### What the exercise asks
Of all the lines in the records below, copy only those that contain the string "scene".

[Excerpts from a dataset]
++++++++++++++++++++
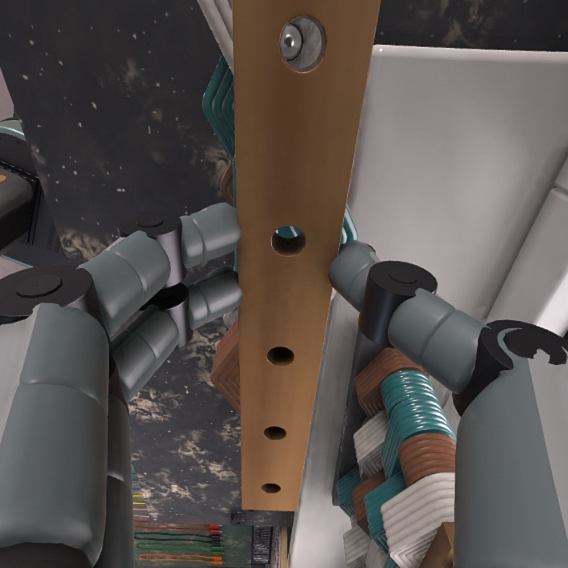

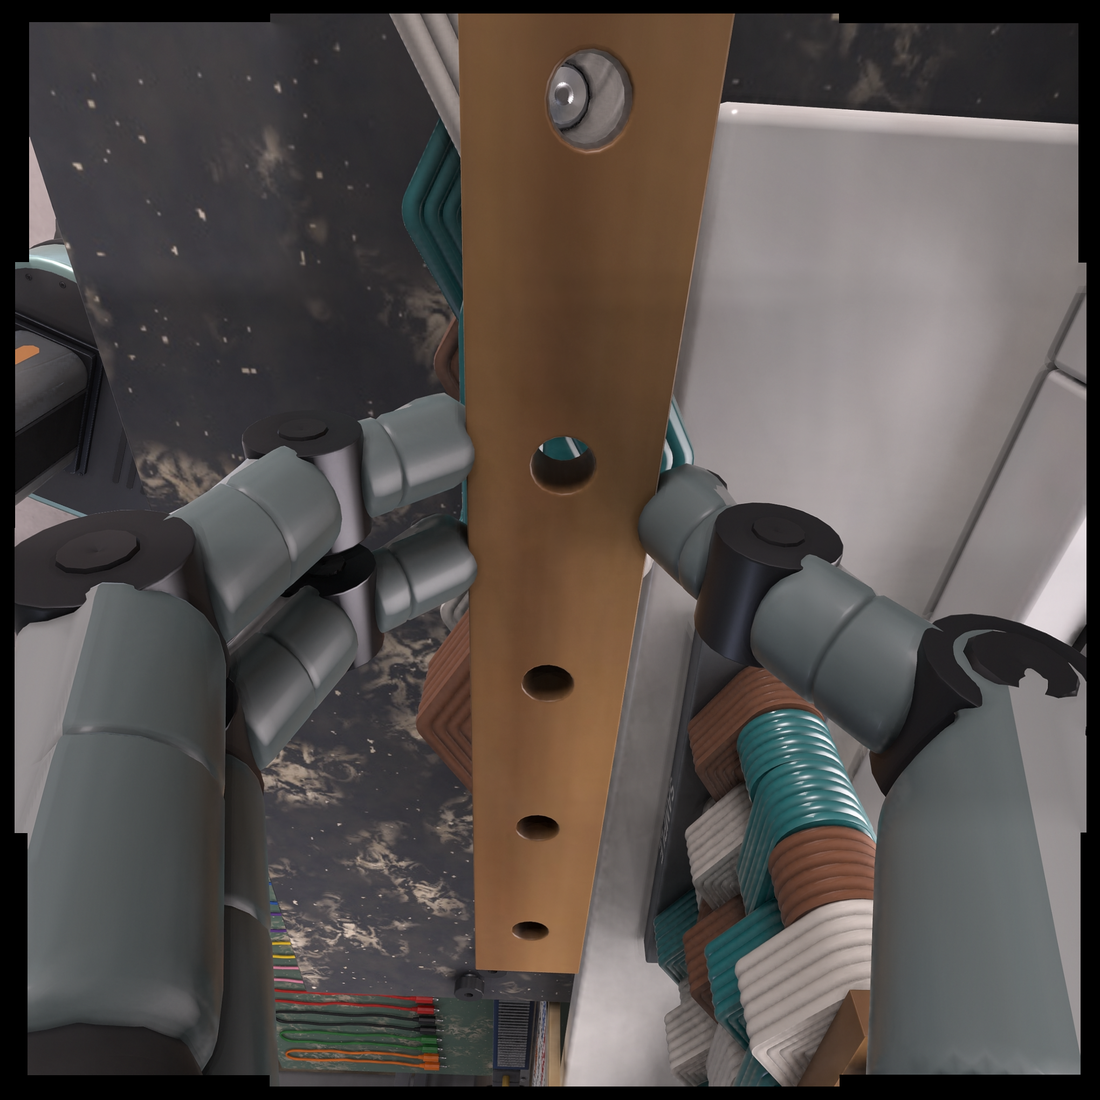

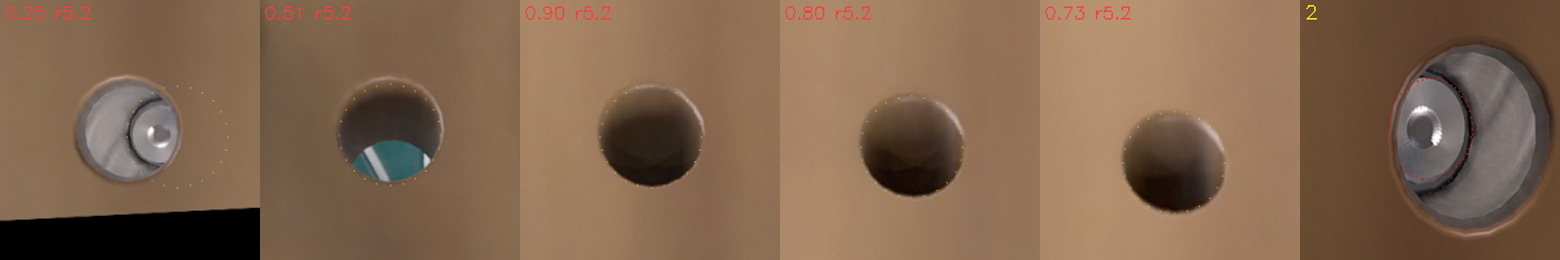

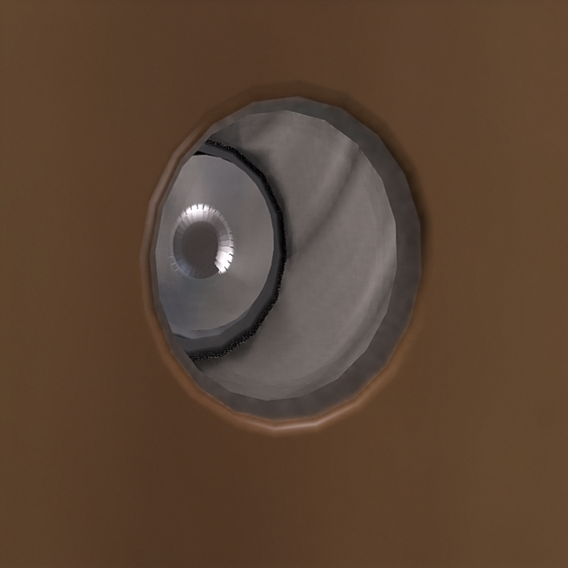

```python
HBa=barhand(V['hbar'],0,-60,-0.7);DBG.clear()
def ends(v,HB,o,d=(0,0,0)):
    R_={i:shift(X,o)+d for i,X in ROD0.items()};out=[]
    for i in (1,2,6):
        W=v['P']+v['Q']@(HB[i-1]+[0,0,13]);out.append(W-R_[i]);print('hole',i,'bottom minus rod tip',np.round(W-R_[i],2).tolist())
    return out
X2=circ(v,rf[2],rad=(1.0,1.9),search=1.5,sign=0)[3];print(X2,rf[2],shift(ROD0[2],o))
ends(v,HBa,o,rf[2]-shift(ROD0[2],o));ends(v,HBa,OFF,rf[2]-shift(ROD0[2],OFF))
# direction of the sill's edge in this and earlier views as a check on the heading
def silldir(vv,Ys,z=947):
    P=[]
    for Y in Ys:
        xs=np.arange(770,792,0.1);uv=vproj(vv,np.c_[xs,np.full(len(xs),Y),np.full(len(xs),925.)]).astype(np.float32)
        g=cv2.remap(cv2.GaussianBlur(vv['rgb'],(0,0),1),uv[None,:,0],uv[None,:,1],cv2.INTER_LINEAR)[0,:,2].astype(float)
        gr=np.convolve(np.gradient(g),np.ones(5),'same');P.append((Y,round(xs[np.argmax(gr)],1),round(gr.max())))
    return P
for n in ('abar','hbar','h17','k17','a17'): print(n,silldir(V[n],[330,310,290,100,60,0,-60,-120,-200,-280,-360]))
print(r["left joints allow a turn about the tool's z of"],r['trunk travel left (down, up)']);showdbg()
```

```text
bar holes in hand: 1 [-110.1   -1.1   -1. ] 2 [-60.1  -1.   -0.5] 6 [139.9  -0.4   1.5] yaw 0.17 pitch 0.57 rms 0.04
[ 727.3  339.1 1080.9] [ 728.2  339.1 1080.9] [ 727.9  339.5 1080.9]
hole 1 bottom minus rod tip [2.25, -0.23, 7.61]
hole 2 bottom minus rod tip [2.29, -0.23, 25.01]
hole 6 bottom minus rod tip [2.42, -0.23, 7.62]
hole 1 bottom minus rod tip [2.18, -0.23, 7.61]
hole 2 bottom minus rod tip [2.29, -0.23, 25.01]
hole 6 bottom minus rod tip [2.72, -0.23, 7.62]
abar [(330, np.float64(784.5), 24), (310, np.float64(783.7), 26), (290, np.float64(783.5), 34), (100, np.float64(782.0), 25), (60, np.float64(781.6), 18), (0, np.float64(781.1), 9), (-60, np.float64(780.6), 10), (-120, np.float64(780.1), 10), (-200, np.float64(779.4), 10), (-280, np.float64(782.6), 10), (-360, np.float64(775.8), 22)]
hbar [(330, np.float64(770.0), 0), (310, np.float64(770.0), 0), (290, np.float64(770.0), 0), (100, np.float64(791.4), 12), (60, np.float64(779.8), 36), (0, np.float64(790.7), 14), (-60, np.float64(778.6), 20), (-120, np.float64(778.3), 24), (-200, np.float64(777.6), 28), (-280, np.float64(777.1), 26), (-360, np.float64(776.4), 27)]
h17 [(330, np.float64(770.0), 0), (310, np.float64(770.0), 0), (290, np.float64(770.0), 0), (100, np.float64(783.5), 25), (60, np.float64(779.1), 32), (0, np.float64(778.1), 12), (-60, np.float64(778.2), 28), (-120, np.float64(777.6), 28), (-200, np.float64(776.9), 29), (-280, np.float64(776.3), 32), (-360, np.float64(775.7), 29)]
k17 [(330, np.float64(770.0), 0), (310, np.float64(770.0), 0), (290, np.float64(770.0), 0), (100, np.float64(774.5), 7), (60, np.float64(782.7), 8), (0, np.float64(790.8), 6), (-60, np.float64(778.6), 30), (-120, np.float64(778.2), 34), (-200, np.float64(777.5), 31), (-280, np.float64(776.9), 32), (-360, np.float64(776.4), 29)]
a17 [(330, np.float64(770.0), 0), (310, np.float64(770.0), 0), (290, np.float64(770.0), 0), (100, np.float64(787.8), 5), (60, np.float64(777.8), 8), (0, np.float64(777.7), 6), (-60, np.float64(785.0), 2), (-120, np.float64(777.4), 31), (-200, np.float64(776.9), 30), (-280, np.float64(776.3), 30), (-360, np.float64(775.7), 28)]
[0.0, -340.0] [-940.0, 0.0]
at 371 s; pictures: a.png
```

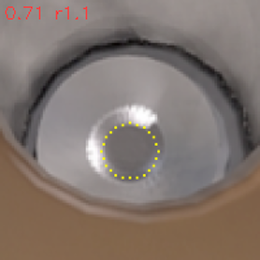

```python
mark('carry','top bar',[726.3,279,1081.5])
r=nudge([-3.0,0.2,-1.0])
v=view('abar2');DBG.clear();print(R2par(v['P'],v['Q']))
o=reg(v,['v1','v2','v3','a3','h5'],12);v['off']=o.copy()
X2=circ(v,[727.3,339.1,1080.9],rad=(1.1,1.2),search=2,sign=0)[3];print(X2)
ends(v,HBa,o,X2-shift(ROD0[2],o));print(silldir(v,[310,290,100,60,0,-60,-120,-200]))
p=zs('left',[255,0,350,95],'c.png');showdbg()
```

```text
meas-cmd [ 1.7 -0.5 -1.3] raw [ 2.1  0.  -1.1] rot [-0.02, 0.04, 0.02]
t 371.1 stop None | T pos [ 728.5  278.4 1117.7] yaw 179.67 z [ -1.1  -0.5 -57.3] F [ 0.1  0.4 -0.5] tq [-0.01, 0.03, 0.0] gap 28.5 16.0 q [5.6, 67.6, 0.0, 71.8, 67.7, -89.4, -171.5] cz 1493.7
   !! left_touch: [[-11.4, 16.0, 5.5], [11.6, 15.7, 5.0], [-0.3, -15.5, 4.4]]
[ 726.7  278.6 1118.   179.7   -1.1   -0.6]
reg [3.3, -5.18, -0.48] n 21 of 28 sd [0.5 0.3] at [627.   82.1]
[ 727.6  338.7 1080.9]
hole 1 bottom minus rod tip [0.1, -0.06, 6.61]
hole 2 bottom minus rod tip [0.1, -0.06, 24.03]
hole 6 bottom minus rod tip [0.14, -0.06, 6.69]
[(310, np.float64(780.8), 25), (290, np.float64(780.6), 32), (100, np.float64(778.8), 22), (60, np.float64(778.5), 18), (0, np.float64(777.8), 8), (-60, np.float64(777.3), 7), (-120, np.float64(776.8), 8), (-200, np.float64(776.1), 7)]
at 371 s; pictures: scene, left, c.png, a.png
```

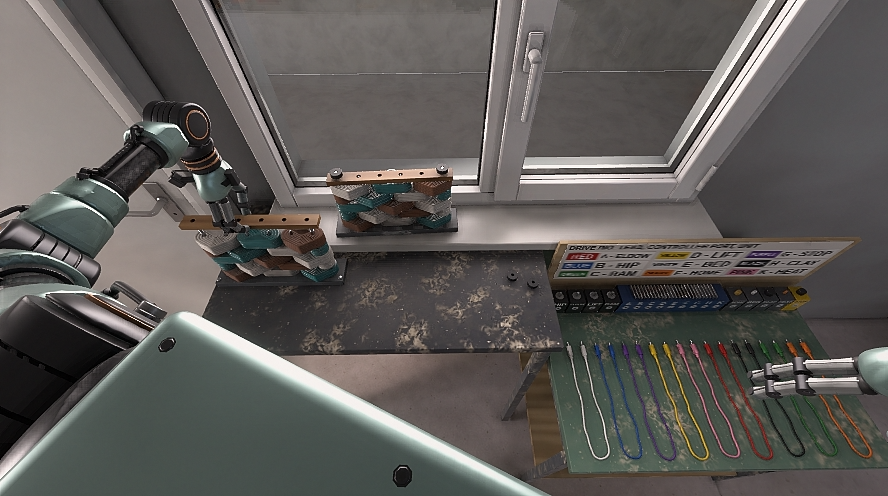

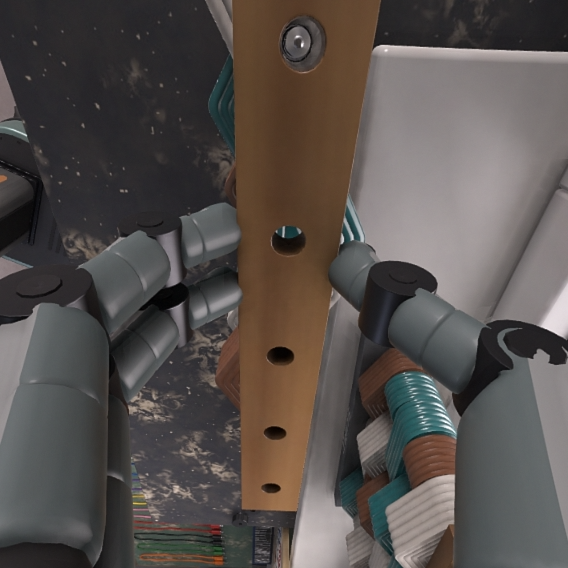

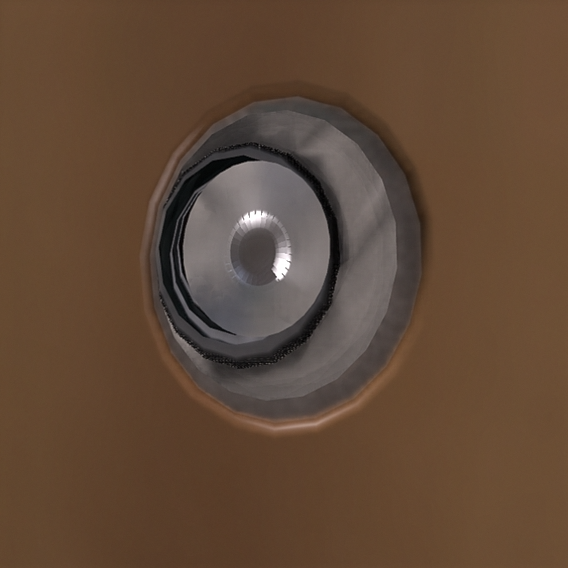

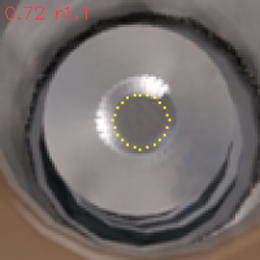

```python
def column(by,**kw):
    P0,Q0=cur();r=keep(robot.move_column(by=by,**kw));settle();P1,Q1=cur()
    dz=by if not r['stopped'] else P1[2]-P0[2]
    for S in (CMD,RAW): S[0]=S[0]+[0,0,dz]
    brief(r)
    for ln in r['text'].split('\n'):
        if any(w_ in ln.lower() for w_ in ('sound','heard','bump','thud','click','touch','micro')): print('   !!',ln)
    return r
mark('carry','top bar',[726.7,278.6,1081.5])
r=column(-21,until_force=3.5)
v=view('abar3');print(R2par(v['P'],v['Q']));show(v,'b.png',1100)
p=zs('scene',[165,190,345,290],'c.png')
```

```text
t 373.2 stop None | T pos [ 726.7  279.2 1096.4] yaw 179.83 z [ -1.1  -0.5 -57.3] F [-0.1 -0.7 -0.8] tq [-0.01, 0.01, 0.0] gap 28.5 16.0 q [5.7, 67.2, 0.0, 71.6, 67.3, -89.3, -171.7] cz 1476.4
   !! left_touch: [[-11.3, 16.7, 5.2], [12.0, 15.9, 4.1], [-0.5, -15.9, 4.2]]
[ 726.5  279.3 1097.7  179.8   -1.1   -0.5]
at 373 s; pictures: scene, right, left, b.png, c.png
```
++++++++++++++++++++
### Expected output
at 371 s; pictures: scene, left, c.png, a.png
p=zs('scene',[165,190,345,290],'c.png')
at 373 s; pictures: scene, right, left, b.png, c.png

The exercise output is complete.